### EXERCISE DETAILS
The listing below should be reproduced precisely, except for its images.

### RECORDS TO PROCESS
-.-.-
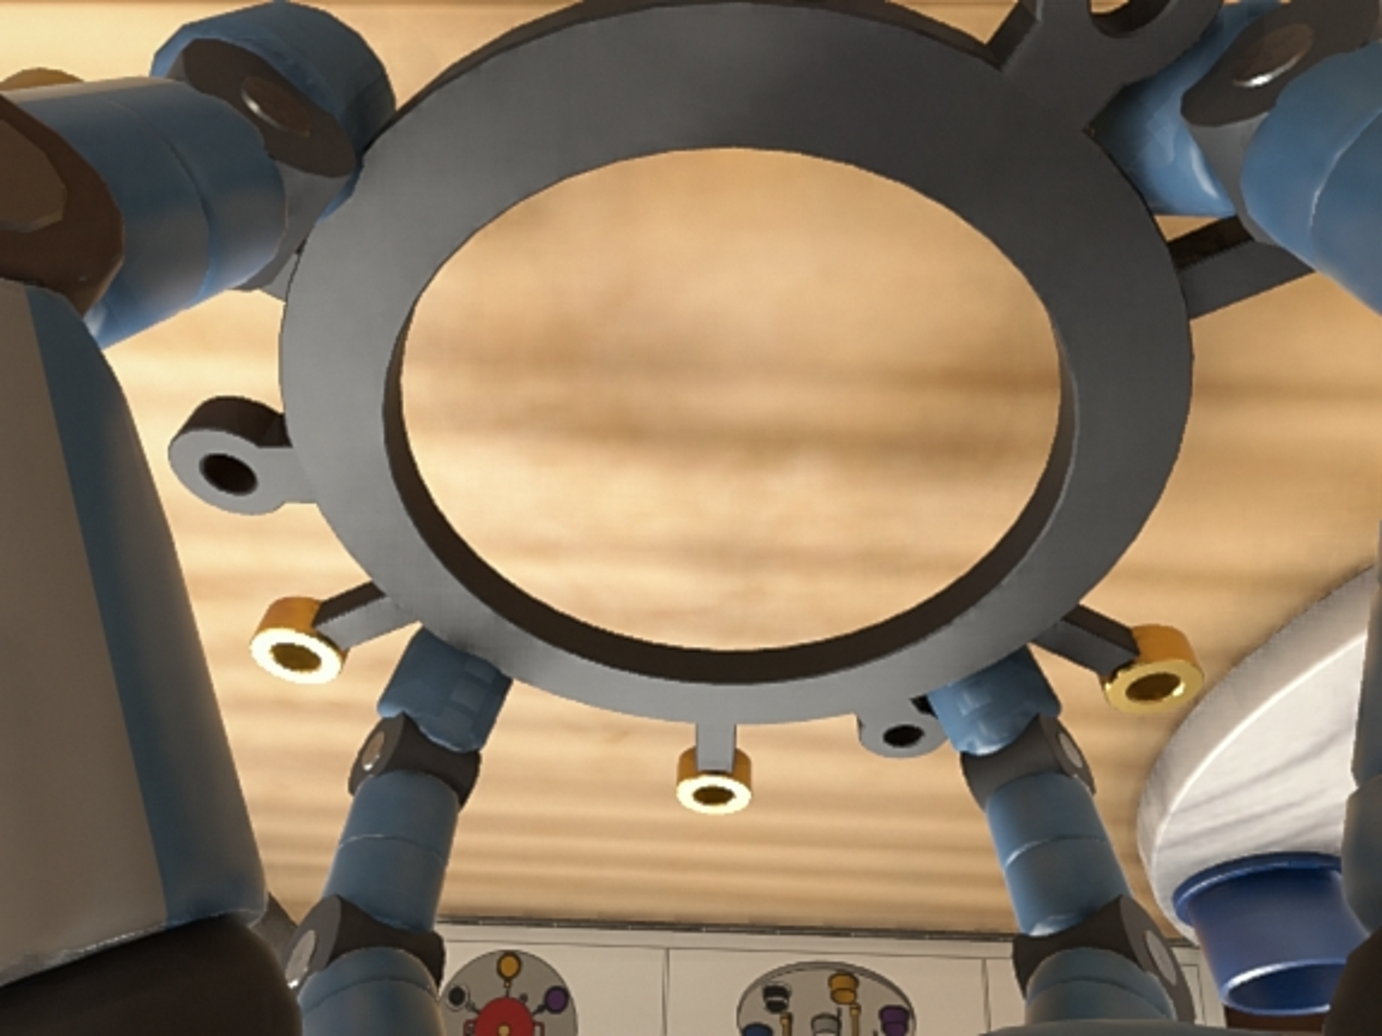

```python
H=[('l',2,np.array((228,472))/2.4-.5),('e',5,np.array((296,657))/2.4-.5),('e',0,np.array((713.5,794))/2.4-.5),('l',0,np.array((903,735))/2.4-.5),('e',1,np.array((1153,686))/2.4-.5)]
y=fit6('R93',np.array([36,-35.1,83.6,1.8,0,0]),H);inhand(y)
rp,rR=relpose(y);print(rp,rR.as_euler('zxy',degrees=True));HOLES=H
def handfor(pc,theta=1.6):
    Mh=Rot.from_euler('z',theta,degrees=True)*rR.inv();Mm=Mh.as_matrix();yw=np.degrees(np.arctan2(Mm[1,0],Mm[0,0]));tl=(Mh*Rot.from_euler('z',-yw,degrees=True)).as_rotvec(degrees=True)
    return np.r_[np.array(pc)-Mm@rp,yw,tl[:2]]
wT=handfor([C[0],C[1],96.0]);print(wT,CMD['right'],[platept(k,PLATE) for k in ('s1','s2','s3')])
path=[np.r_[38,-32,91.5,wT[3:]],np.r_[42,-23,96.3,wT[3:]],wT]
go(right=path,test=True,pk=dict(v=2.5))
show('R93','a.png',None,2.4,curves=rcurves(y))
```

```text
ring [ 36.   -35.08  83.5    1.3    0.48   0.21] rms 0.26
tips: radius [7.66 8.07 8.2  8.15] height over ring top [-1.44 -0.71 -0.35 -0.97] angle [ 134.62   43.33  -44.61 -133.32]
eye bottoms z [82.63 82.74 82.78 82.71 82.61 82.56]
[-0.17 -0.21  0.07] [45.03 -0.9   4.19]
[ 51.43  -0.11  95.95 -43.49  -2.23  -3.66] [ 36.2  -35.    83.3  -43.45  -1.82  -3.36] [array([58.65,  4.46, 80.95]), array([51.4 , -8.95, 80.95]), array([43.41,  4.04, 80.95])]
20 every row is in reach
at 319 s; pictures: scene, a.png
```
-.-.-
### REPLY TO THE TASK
```python
H=[('l',2,np.array((228,472))/2.4-.5),('e',5,np.array((296,657))/2.4-.5),('e',0,np.array((713.5,794))/2.4-.5),('l',0,np.array((903,735))/2.4-.5),('e',1,np.array((1153,686))/2.4-.5)]
y=fit6('R93',np.array([36,-35.1,83.6,1.8,0,0]),H);inhand(y)
rp,rR=relpose(y);print(rp,rR.as_euler('zxy',degrees=True));HOLES=H
def handfor(pc,theta=1.6):
    Mh=Rot.from_euler('z',theta,degrees=True)*rR.inv();Mm=Mh.as_matrix();yw=np.degrees(np.arctan2(Mm[1,0],Mm[0,0]));tl=(Mh*Rot.from_euler('z',-yw,degrees=True)).as_rotvec(degrees=True)
    return np.r_[np.array(pc)-Mm@rp,yw,tl[:2]]
wT=handfor([C[0],C[1],96.0]);print(wT,CMD['right'],[platept(k,PLATE) for k in ('s1','s2','s3')])
path=[np.r_[38,-32,91.5,wT[3:]],np.r_[42,-23,96.3,wT[3:]],wT]
go(right=path,test=True,pk=dict(v=2.5))
show('R93','a.png',None,2.4,curves=rcurves(y))
```

```text
ring [ 36.   -35.08  83.5    1.3    0.48   0.21] rms 0.26
tips: radius [7.66 8.07 8.2  8.15] height over ring top [-1.44 -0.71 -0.35 -0.97] angle [ 134.62   43.33  -44.61 -133.32]
eye bottoms z [82.63 82.74 82.78 82.71 82.61 82.56]
[-0.17 -0.21  0.07] [45.03 -0.9   4.19]
[ 51.43  -0.11  95.95 -43.49  -2.23  -3.66] [ 36.2  -35.    83.3  -43.45  -1.82  -3.36] [array([58.65,  4.46, 80.95]), array([51.4 , -8.95, 80.95]), array([43.41,  4.04, 80.95])]
20 every row is in reach
at 319 s; pictures: scene, a.png
```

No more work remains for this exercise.